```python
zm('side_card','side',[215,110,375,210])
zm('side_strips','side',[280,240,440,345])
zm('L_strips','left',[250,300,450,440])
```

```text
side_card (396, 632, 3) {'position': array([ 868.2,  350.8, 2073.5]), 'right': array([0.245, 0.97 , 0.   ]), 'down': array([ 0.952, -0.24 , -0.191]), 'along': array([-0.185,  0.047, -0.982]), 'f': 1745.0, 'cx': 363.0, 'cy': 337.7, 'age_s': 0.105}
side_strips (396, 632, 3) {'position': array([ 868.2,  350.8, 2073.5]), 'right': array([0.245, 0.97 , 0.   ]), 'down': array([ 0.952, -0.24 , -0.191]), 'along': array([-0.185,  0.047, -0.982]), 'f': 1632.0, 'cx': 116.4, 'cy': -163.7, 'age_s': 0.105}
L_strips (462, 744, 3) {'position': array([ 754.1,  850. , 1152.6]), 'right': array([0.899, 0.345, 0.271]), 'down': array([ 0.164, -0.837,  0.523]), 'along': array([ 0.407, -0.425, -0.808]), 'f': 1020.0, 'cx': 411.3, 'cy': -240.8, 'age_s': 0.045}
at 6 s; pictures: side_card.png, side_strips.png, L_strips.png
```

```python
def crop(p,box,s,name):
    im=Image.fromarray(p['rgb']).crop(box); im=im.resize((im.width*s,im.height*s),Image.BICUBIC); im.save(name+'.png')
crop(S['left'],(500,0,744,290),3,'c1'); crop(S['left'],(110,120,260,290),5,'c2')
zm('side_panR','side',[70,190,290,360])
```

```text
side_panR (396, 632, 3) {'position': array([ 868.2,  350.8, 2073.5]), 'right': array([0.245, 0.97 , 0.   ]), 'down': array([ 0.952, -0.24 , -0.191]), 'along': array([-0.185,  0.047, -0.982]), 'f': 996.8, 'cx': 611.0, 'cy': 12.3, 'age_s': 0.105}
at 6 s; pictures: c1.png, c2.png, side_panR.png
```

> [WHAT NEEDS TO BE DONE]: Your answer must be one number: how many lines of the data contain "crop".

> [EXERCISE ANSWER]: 3